Соседи-дебилы по убогой квартирке, которую я недавно сняла в Ньюкасле, в четыре утра устроили грандиозный скандал, и я решила встать и выйти на пробежку. Я уже собралась уходить, как подумала: зачем делать это здесь, если можно там? Я поехала в Бекфорд, припарковалась возле церкви и отправилась в путь по тропинке вдоль реки.

Поначалу бежать было тяжело. После заводи тропинка забиралась по склону вверх, а по другую сторону холма спускалась вниз, после чего вилась уже по ровной местности – бежать по такой одно удовольствие. Было прохладно, потому что солнце еще не начало припекать, вокруг – живописный пейзаж и никаких велосипедистов, не то что на Риджентс-канал в Лондоне, где приходилось постоянно уворачиваться от них и от туристов.

Через несколько километров вверх по реке долина становится шире, по ней разбросаны пятна пасущихся овец, и она плавно устремляется вдаль, оставляя позади зеленые гряды холмов. Я бежала по ровной каменистой почве, на которой лишь изредка попадались небольшие участки грубой травы да кусты вездесущего дрока. Опустив голову, я бежала быстро, и примерно через километр заметила небольшой окруженный березами коттедж, стоявший чуть в стороне.

Чтобы отдышаться, я перешла на бег трусцой и повернула в сторону домика – посмотреть, что там. Место было уединенным, и коттедж казался необитаемым, хотя и не заброшенным. Окна чистые, за ними виднелись шторы. Заглянув внутрь, я увидела крошечную гостиную с двумя зелеными креслами и маленьким столиком. Дверь оказалась заперта, и я устроилась на ступеньках в тени и сделала несколько глотков из бутылки с водой. Вытянув ноги и массируя лодыжки, ждала, пока дыхание и пульс не придут в норму. Внизу двери я заметила нацарапанные кем-то слова «Тут жила безумная Энни» и нарисованный рядом маленький череп.

Вороны на деревьях позади меня затеяли спор, но, если не считать их криков и изредка доносившегося блеяния овец, долина была тихой и безмятежной. Я считаю себя городской жительницей до мозга костей, но это место – при всей своей странности – никого не могло оставить равнодушным.

Инспектор Таунсенд собрал совещание в десятом часу. Участников было немного: пара полицейских, помогавших с опросом свидетелей, детектив-констебль Келли, лохматый эксперт-криминалист и я. Таунсенд с коронером заезжали узнать результаты вскрытия, и инспектор нам их кратко изложил. Как и следовало ожидать, в них не было ничего неожиданного. Нел умерла от травм, полученных при падении. В ее легких не было воды – она не утонула, а лишилась жизни еще до того, как попала в воду. Все повреждения получены в результате падения – ни царапин, ни ушибов, позволяющих предположить, что к ее смерти кто-то причастен. В крови найдено приличное содержание алкоголя – она выпила не меньше трех-четырех бокалов.

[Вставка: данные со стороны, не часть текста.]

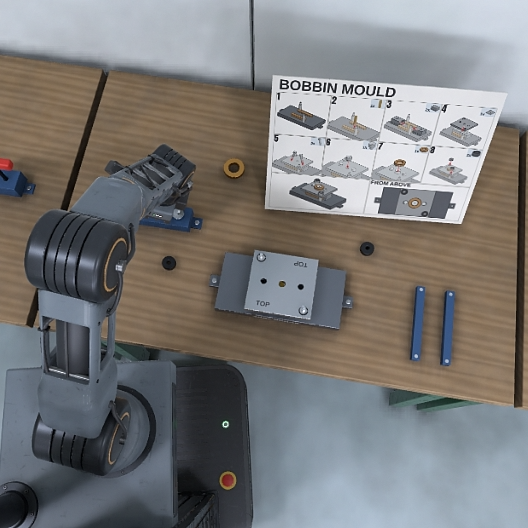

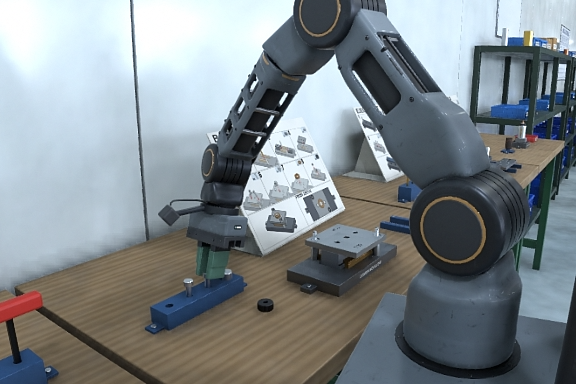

Келли кратко сообщила результаты опроса свидетелей – правда, и рассказывать-то было особо нечего. Мы знаем, что в воскресенье вечером Нел ненадолго заходила в паб, откуда ушла около семи. Нам известно, что она находилась в Милл-Хаус по меньшей мере до половины одиннадцатого, когда Лина отправилась спать. После этого Нел никто не видел. Никто не сообщил, ссорилась ли она с кем-нибудь в последнее время, хотя все признавали, что ее недолюбливали. Местным не нравилось, что она, будучи здесь чужой, считала себя вправе копаться в истории города. И чем для нее все закончилось?

Лохматый эксперт изучил электронную переписку Нел – она завела специальный ящик, посвященный проекту, и просила направлять ей на него разные истории. Чаще всего туда приходили оскорбления.



– Правда, я бы не сказал, что их поступало больше, чем обычно получают другие женщины по Интернету, – добавил он, виновато пожимая плечами, как будто нес ответственность за каждого женоненавистника в Сети. – Мы, конечно, и дальше будем держать это под контролем, но…

А вот другие новости эксперта определенно представляли интерес. Для начала выяснилось, что Джулс Эбботт лгала: телефон Нел так и не нашли, но распечатка ее звонков показала, что хоть она и пользовалась мобильником не часто, но за последние три месяца звонила сестре одиннадцать раз. Большинство звонков длилось не больше минуты, иногда две или три, все были достаточно короткими, и Джулс на них отвечала.

Ему также удалось установить точное время смерти Нел. Камера, закрепленная на скале внизу, оказалась целой и кое-что зафиксировала. Ничего особенного или достаточно отчетливого, просто размытое движение в темноте, за которым последовал всплеск. Камера показала, что Нел летела вниз в 2.31 ночи.

Но самое интересное эксперт приберег напоследок.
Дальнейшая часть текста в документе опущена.